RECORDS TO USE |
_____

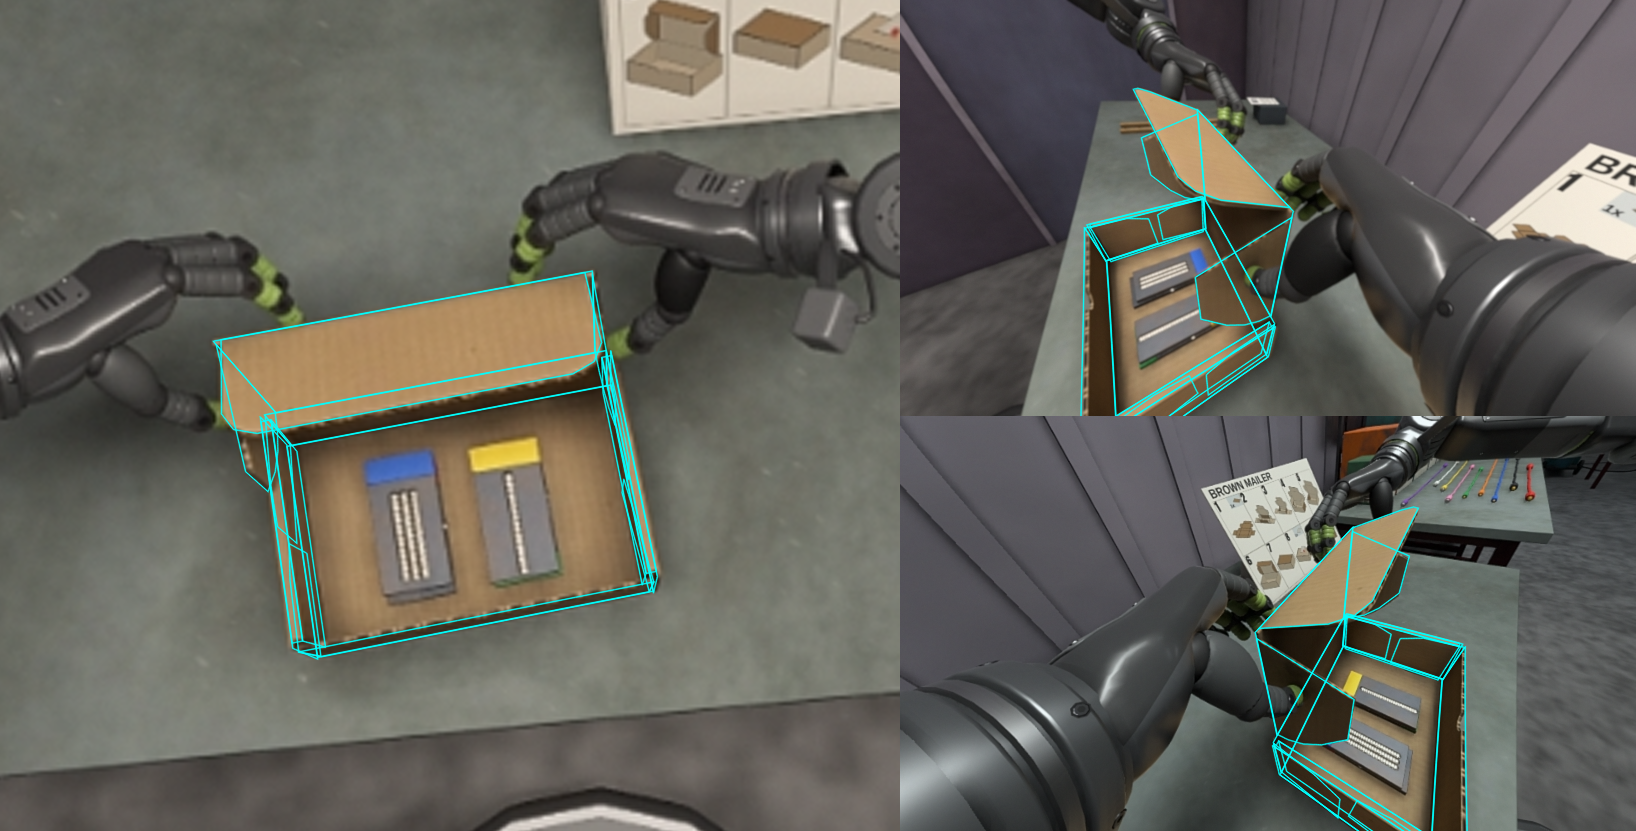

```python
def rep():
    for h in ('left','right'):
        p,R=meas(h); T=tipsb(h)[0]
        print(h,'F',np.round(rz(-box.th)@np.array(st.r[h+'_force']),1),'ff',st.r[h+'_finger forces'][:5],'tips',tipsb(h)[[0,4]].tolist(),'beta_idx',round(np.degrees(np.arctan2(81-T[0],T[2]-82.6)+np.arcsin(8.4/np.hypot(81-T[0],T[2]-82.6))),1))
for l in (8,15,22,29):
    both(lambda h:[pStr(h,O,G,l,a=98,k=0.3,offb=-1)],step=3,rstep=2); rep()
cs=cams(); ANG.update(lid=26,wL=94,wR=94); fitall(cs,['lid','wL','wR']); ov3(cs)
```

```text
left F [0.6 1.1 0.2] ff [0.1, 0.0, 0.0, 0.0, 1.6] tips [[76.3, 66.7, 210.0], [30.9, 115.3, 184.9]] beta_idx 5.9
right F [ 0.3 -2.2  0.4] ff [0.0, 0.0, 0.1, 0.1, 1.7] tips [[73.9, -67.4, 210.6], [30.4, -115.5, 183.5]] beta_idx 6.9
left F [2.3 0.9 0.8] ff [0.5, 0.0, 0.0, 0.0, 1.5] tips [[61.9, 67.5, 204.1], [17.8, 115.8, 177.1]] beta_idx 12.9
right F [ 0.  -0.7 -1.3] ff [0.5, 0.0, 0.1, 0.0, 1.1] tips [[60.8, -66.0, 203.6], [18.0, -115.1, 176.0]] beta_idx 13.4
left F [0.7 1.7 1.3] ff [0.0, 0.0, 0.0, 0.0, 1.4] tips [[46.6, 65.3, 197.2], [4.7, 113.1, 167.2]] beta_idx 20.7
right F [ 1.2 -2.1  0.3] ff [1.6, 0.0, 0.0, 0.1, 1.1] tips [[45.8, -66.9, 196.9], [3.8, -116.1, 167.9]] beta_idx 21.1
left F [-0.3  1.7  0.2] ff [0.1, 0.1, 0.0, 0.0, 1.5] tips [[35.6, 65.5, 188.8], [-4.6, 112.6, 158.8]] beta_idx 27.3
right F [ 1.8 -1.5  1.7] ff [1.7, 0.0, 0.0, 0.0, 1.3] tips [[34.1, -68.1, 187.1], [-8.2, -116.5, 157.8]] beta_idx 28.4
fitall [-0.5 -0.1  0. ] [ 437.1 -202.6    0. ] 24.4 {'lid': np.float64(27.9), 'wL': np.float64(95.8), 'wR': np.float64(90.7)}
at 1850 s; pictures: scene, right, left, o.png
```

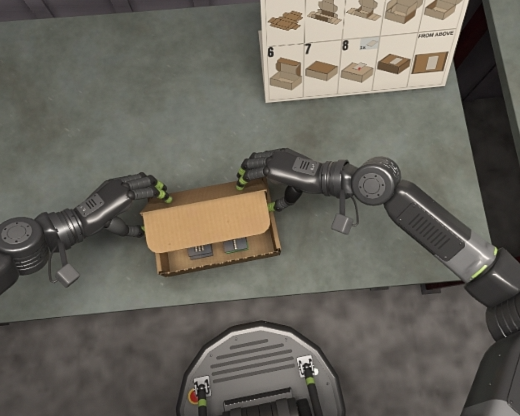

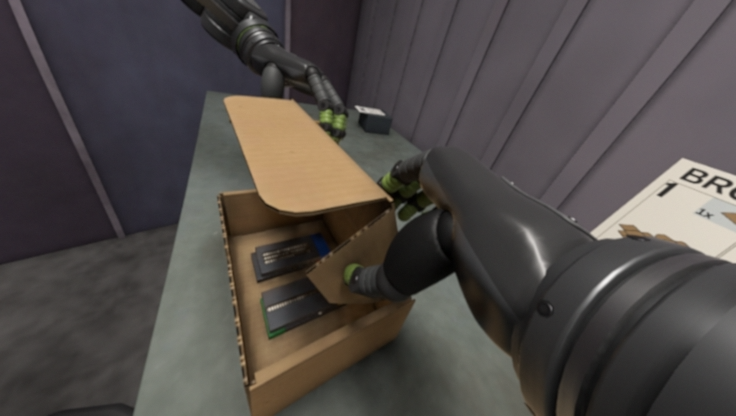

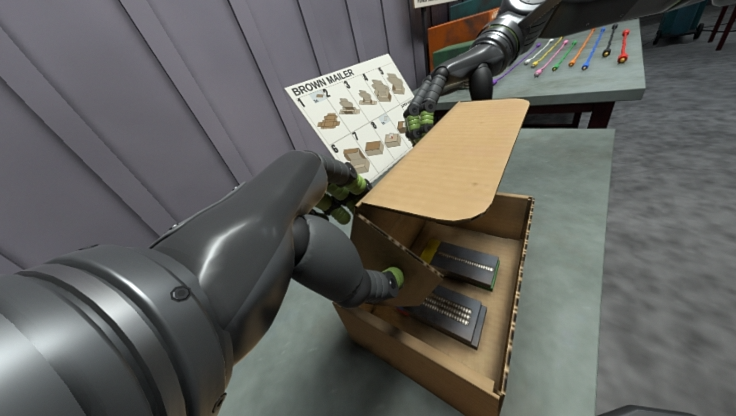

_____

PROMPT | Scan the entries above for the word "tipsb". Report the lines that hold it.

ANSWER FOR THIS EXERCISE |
        p,R=meas(h); T=tipsb(h)[0]
        print(h,'F',np.round(rz(-box.th)@np.array(st.r[h+'_force']),1),'ff',st.r[h+'_finger forces'][:5],'tips',tipsb(h)[[0,4]].tolist(),'beta_idx',round(np.degrees(np.arctan2(81-T[0],T[2]-82.6)+np.arcsin(8.4/np.hypot(81-T[0],T[2]-82.6))),1))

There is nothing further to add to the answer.